No menu items!

China’s automated ports are the first in the world

Share This Post

- Advertisement -

From

- Advertisement -

George Castro

International analyst

- Advertisement -

Mega container transporters capable of carrying loads of 220,000 tons – which is equivalent to 24,000 units – cover more than 80% of international trade in 2023especially those that unite the Asian continent with Europe and the United States, with its epicenter in the People’s Republic.

This the trend towards gigantism has been developing since the 1990s; and that is why the size of these megatransports has multiplied by 4 in the last 25 years.

The problem facing these shipping giants is not their energy efficiency, nor their ever-shrinking cost structure, as their enormous size systematically increases these benefits.

Its unique structural discrepancy it is the growing impossibility of using the great communication routes between oceans and seas, such as the Suez or Panama canals.

About two weeks ago, one of these supercontainers ran aground at the head of the Suez Canal, and blocked for more than a week all international trade between the Mediterranean and the Red Seawhich meant that 326 large vessels were paralyzed in that period on both sides of the Canal, with their costs multiplying and a formidable disruption of trade between Europe and Asia, especially Germany on one side, and China on the other .

The People’s Republic is the second largest economy in the world (19.6 trillion US dollars/19% of global GDP), and the main trading power on the planet – the first in exports and the second in foreign purchases -, with a trade international which reached $6.1 trillion last year.

China estimates it will import $40 billion over the next 15 years, including $30 billion in goods and $10 billion in services.

That is why it is absolutely consistent that the People’s Republic is located world leader in large advanced portscapable of receiving and processing mega-container shipments each carrying more than 220,000 tons.

The calculation to be made is as follows: all Southeast Asian countries, excluding China and including Japan, have a total of 31 ports capable of receiving and processing supercontainers, while the People’s Republic has 76 fully automated terminalsin which a combination of Artificial Intelligence and the Internet of Things predominates.

In short, China’s competitive capacity in international trade is truly overwhelming; and this is due, among other things, to the fact that the People’s Republic has invested over $40,000 million in the construction/digitalization of all its ports between 2016 and 2021and plans to spend a similar amount on the same goal over the next 10 years.

This implies that the Chinese port system can receive and process, within a maximum period of 5 days, 275 million containers simultaneously, which is 80% more than the processing capacity of all ASEAN nations (Association of ASEAN. of Southeast Asian Countries); and you can do it with ports 3 and 4 times larger than those of the rest of Asia as a whole.

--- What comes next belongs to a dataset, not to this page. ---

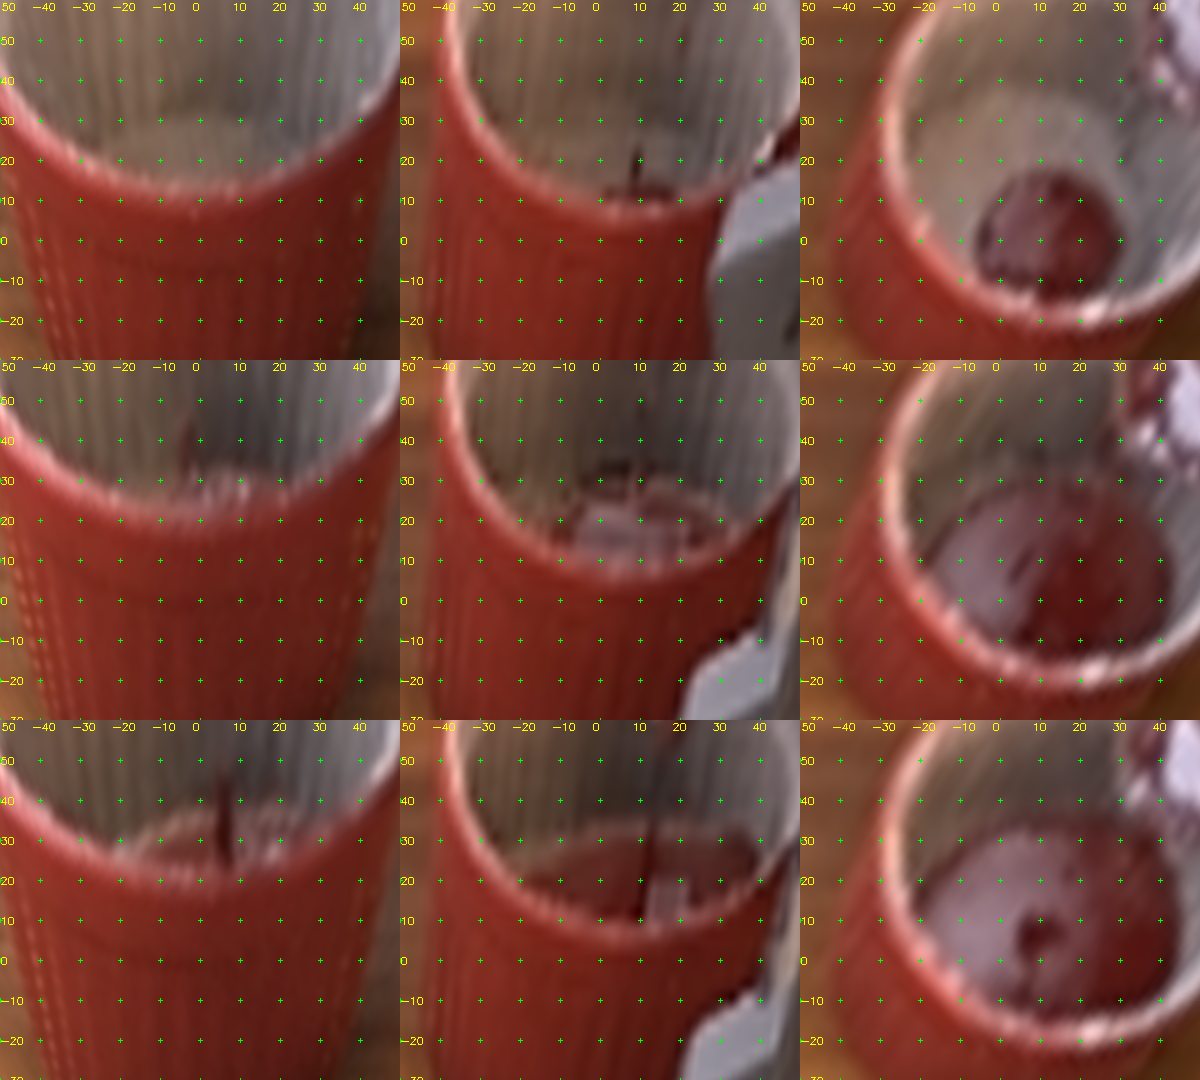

The port of Qingdao in northeastern China at its “Terminal C” alone can unload 4,323 containers per hour, which is equivalent to 5.2 million units per year; and this happens with a productivity that increases by 30% per year; AND uses only 9 highly skilled workers for this state-of-the-art exercise which control all multiple operations from a single fully automated centre, which operates both day and night.

For its part, the port of Tianjin (northern China) carries out its operations through a network of fully autonomous and automated cranes that unload containers and place them on 76 unmanned electric vehicleswho choose, through an artificial intelligence system, their own optimal routes to reach the waste deposits.

These vehicles, guided by super-precise GPS, move 1,200,000 containers a year; and all this It is carried out with a total of 200 workersamong others, highly qualified technicians and engineers of international standing.

Shanghai is the main port of China, and of the world, and is capable of processing 51 weekly shipments of supercontainers, which are usually bound for the American hemisphere, and mainly for the United States, where most arrive at the port of Long Beach in Los Angeles, where the waiting (or disembarkation) time is between 7 and 12 days, compared to Rotterdam – the large port of entry into Europe -, where processing a unit takes up to 6 days.

In contrast to all this is Ningbo Port, Shanghai which takes 1 to 3 days.

We must add that the ports of the People’s Republic operate around the clock while those on the west coast of the United States, especially Long Beach, operate only 112 hours every 7 days, with Mandatory holidays and unoccupied weekends.

The reason for China’s superior competitiveness in international trade at that time is structural in nature, and as such it has an irreversible meaning.